I’m writing this from my bed. Why? Because I have a maaaajor headache today. It’s so bad I can’t barely stand the light. I also have nightmares again, it started somewhere before the weekend.

I try not to overthink this too much, but I’m scared that I’m in some way overworked? Could it be that? Or do I just have another episode where my PTSD and depression symptoms are getting worse? Is it my period that’s getting a hold on me? I have no idea.. I just know that it gets me in bed again for the longest time. And I’m more than annoyed by it.

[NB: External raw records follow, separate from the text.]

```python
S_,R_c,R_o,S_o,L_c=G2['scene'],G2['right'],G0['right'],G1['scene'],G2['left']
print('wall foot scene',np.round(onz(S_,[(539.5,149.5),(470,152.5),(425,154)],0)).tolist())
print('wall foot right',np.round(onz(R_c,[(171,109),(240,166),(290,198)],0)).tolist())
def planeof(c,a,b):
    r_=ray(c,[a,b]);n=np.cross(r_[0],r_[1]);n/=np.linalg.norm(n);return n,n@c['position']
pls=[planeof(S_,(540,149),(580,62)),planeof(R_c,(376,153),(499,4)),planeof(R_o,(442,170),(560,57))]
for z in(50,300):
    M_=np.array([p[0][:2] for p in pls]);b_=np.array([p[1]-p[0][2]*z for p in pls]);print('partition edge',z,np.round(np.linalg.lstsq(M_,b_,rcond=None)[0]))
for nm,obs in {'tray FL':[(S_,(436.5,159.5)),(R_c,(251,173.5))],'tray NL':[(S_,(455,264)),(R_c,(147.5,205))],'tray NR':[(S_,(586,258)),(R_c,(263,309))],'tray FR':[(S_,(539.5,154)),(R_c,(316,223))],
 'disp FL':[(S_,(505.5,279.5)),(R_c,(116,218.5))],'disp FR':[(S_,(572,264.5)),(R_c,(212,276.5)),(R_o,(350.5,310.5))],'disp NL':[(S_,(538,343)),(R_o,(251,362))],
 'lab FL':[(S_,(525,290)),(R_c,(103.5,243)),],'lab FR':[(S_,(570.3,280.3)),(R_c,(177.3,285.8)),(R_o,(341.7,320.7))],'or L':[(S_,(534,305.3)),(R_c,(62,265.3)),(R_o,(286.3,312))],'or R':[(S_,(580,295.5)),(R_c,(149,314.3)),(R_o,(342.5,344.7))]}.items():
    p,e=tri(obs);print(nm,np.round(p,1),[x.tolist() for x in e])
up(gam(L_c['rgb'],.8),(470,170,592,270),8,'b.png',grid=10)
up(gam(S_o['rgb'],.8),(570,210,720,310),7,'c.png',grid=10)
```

I really love(d) this illustration, and again, you guys, it will be for sale tonight on my shop as a limited print!

I’m proud to see my progress in these illustrations. And even though I enjoy these a lot, they also stress me out a lot because I feel the pressure on my shoulders to get it done everyday. I can deal with deadlines but it’s usually for a project that has to be done by a certain date. It’s never 31 things in a row every day 😂. But I’ll pull through. I’ll be fine and I’ll be doing each one with the same amount of love!

I hope tomorrow will be better health-wise. I don’t want to be stuck in bed anymore, I don’t want nightmares and I don’t want to be tired all the time again. I want to be healthy and work and draw and read and enjoy the time that I’m awake 😍.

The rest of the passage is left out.